Una lucha feroz ha atenazado a la Iglesia Católica durante los últimos 25 años, conforme algunos de los más oprimidos supervivientes de abusos sexuales durante su infancia iban exigiendo cada vez más que se actuase contra sacerdotes individuales y, últimamente, contra la poderosa jerarquía eclesiástica, incluidos obispos y cardenales que de forma constante han protegido a los violadores.
Esta exigencia de justicia, que surgía desde abajo, ha logrado lo impensable: sacar a la luz el papel del papa actual, Benedicto XVI, en un monstruoso y punible encubrimiento internacional.
El marxismo es una ciencia que explica los asuntos de clase subyacentes a hechos sociales que parecen obscuros y alejados de la lucha inmediata de los trabajadores. La actual controversia, por mucho que se esconda tras vestimentas clericales, no deja de ser una lucha de clases en el interior de la Iglesia Católica. Se trata de una pequeña parte de la lucha de clases global que aspira a la igualdad absoluta de derechos y de autoridad.
Lo que antes se aceptaba porque parecía no haber otro remedio hoy se ha vuelto intolerable. Los miles de víctimas de abusos sexuales que hoy presentan cargos de pedofilia eran leales creyentes de la clase obrera sin ningún poder hasta ahora ─años después─ para oponer resistencia o confesar a sus propias familias los delitos de que fueron víctimas. Eran niños violados en hospicios, reformatorios, escuelas para sordomudos y discapacitados, escuelas parroquiales locales e iglesias.
Este desafío desde abajo contra el secretismo y la represión es una clara ruptura con el pasado. El maltrato sexual había permanecido impune porque las autoridades religiosas eran impunes. En muchas escuelas parroquiales las violaciones eran clandestinas, pero los maltratos físicos y psicológicos y las humillaciones eran tan habituales que parecían formar parte de la norma.

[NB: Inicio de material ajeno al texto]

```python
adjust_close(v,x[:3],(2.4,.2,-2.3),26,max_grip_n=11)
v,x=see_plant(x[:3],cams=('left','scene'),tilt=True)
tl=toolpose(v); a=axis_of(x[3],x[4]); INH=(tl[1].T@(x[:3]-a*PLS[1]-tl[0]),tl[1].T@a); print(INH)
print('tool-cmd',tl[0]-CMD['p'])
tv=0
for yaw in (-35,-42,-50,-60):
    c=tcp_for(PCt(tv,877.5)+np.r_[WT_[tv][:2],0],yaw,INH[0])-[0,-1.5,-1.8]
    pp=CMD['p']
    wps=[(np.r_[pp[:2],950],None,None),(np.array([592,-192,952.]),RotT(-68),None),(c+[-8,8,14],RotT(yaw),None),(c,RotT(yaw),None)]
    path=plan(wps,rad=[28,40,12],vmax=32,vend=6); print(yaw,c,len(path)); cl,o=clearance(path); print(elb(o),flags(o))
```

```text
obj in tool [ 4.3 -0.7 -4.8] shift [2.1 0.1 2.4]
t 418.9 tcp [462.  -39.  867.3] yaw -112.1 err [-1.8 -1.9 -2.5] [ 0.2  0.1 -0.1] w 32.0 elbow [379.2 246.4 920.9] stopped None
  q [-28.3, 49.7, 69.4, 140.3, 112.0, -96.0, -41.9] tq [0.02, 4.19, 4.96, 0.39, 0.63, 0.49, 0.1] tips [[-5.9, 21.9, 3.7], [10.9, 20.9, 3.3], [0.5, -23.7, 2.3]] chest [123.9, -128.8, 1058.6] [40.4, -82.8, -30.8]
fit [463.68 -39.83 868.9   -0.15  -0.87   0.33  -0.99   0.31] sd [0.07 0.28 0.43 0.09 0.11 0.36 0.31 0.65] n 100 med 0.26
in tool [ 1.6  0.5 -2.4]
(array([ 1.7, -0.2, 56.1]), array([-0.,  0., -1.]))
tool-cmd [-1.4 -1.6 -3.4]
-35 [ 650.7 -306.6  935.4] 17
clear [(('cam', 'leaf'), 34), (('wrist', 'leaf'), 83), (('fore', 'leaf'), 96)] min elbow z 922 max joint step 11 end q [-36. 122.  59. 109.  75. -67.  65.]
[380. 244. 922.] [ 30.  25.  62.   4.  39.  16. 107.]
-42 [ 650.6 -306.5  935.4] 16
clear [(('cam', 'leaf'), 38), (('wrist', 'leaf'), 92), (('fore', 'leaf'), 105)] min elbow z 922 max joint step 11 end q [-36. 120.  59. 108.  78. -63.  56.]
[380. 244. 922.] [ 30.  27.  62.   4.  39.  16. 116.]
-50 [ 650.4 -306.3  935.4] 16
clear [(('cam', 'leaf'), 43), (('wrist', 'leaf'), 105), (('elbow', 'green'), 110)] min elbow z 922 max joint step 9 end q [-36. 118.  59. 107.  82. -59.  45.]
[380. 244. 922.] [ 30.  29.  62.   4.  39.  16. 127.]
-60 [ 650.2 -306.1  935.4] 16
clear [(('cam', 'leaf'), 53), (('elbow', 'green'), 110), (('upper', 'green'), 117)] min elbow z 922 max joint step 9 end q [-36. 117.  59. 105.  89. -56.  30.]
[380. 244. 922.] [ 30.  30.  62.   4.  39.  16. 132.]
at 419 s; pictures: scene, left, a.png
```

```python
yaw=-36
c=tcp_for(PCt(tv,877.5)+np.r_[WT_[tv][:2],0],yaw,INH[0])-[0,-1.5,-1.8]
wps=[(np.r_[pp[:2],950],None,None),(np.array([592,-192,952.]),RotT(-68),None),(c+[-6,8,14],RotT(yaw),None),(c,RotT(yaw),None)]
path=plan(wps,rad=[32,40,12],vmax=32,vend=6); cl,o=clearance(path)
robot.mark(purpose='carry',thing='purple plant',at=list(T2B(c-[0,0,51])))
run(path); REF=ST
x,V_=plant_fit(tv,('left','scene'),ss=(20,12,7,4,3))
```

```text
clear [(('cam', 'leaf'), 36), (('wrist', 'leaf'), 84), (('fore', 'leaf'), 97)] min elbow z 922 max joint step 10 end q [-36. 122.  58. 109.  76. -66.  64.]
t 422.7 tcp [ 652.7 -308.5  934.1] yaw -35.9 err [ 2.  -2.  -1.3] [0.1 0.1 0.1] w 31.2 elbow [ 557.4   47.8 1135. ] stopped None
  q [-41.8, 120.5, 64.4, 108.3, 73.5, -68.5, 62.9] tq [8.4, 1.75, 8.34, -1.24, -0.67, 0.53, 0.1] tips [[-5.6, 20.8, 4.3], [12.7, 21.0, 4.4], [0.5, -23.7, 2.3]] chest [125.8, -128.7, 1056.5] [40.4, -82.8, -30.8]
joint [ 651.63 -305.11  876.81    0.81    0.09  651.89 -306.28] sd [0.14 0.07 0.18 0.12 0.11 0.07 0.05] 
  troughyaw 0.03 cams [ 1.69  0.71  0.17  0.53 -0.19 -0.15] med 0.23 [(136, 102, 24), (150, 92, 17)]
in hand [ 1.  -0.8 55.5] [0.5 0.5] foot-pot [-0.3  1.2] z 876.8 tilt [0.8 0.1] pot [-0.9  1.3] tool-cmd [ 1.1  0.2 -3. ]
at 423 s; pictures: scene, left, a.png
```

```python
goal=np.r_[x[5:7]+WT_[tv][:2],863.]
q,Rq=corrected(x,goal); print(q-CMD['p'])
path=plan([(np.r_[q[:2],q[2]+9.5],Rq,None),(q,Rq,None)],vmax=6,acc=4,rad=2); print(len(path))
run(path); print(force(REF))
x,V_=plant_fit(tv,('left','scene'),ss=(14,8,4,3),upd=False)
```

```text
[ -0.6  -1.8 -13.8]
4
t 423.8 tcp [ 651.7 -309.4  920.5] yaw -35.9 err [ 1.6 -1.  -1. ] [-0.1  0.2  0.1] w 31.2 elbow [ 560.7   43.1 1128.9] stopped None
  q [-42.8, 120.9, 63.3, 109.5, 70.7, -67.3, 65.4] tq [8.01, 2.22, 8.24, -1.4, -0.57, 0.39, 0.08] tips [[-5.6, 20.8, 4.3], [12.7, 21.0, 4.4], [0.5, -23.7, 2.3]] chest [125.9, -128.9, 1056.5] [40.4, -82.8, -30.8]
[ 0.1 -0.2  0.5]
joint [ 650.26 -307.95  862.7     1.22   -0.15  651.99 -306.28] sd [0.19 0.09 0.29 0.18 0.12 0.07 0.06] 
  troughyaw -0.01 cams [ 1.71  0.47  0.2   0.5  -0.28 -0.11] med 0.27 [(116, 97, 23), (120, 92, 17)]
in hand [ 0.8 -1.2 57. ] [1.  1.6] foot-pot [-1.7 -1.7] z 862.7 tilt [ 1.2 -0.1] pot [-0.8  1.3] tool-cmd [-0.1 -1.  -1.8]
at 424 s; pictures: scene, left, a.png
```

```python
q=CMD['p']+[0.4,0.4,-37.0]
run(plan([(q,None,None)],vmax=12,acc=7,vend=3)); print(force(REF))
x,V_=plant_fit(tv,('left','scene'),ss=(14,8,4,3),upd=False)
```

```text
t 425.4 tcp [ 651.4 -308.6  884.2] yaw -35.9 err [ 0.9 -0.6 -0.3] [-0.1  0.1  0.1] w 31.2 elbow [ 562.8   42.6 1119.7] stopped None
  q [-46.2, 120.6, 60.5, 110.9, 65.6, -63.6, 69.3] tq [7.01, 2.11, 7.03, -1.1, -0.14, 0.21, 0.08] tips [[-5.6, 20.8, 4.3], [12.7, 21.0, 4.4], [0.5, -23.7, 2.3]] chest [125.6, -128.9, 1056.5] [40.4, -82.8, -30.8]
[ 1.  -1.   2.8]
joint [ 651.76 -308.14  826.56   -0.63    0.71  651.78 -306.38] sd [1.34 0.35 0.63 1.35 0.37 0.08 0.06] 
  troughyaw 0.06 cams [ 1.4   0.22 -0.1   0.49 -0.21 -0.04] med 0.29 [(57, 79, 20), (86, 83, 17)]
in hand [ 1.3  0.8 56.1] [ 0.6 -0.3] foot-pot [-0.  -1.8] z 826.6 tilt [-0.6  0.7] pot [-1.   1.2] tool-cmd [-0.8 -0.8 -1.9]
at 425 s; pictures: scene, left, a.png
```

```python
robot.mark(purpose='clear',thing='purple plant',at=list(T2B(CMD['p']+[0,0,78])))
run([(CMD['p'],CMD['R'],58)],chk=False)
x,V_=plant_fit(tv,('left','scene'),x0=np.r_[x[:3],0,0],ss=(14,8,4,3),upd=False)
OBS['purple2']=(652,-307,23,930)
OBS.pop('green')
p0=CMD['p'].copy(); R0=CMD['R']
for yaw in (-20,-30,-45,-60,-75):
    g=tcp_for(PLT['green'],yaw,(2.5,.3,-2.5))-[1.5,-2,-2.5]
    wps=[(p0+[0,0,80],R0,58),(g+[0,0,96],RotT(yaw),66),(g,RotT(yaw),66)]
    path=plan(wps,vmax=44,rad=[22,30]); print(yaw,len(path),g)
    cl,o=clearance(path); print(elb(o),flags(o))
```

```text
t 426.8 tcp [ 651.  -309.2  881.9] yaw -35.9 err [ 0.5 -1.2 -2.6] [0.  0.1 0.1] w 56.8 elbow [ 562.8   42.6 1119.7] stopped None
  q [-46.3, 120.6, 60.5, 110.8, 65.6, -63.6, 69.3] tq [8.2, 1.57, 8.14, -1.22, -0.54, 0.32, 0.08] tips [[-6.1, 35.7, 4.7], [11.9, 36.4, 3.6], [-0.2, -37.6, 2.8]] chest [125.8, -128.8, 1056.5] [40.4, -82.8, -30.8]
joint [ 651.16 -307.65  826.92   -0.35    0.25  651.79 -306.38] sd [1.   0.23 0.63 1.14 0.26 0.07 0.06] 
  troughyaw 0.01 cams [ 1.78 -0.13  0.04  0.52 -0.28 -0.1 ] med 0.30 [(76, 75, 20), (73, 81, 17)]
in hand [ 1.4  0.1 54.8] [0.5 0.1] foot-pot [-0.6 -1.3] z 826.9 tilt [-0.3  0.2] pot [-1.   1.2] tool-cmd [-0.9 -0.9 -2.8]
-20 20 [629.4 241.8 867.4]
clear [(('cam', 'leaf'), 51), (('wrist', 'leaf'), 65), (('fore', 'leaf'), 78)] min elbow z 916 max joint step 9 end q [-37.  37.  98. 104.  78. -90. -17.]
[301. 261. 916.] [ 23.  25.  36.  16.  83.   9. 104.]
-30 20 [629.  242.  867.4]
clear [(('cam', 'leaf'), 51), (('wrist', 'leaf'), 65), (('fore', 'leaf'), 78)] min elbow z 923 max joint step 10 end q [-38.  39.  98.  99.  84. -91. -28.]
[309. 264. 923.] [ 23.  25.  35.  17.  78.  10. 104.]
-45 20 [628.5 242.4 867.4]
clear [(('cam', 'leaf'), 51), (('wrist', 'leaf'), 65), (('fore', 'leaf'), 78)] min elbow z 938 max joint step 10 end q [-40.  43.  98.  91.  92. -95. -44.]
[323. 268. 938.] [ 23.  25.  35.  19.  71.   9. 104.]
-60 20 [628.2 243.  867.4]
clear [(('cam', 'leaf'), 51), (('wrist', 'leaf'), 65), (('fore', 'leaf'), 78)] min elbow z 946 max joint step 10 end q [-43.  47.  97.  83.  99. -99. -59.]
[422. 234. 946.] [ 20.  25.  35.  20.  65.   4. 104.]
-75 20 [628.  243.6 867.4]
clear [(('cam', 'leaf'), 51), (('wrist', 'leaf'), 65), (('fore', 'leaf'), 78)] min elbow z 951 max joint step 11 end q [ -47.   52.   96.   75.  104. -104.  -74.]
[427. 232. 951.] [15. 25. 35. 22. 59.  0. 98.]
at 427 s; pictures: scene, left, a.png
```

Una vez que las victimas supervivientes empezaron a hablar, los sacerdotes que se ponían de su parte fueron silenciados y excluidos de la enseñanza o de posiciones de poder. Pero la jerarquía eclesiástica ─un pequeño grupo que detenta absoluta autoridad religiosa─ no ha logrado silenciar o detener este movimiento.
Prácticamente ninguna de las denuncias surgió del exterior o de autoridades laicas, aprensivas de ofender a una institución tan poderosa, sino de individuos católicos sin ningún poder aparente en el interior de la Iglesia, que se negaron a seguir manteniendo silencio. Presentaron quejas, hicieron declaraciones y, por último, entablaron demandas judiciales, una tras otra. Dieron conferencias de prensa, iniciaron sitios web, organizaron manifestaciones y grupos de apoyo, así como servicios religiosos dominicales en los que distribuían panfletos. Incluso si ellos mismos no se consideran parte integrante de la lucha mucho más amplia por los derechos y la dignidad, han utilizado muchas de las mismas tácticas que otras incontables luchas de clases.
La jerarquía eclesiástica, empeñada en defender su incuestionable potestad, riqueza y privilegios, ha exigido absoluto silencio, ha amenazado con excomunión a aquellos que presentasen cargos y exigiesen la intervención de las autoridades civiles. Este esfuerzo para mantener el control absoluto de los sacerdotes se enfrenta a una lucha interna mucho más amplia, que trata de esclarecer cuáles son los intereses a los que esta poderosa institución religiosa debería supeditarse.
El escándalo internacional que hoy conmociona a la Iglesia Católica incluye pruebas irrefutables de decenas de miles de casos de violaciones infantiles y maltratos sexuales cometidos por miles y sacerdotes. Los cargos presentados ocurrieron durante décadas. La lucha más encarnizada empezó en ciudades que hasta ahora albergaban a los creyentes más devotos de USA. De ahí pasó a Irlanda, luego a Italia y, más tarde, a regiones de Alemania con nutridas poblaciones católicas.
Lo novedoso, lo que ahora recibe un trato casi cotidiano en los medios, es la certeza de que el papa actual, Benedicto XVI, ha sido personalmente responsable durante décadas de la ocultación, el encubrimiento y la reasignación sigilosa de los depredadores sexuales. Las condenas más enérgicas provienen de aquellos que todavía se consideran parte integrante de la Iglesia Católica.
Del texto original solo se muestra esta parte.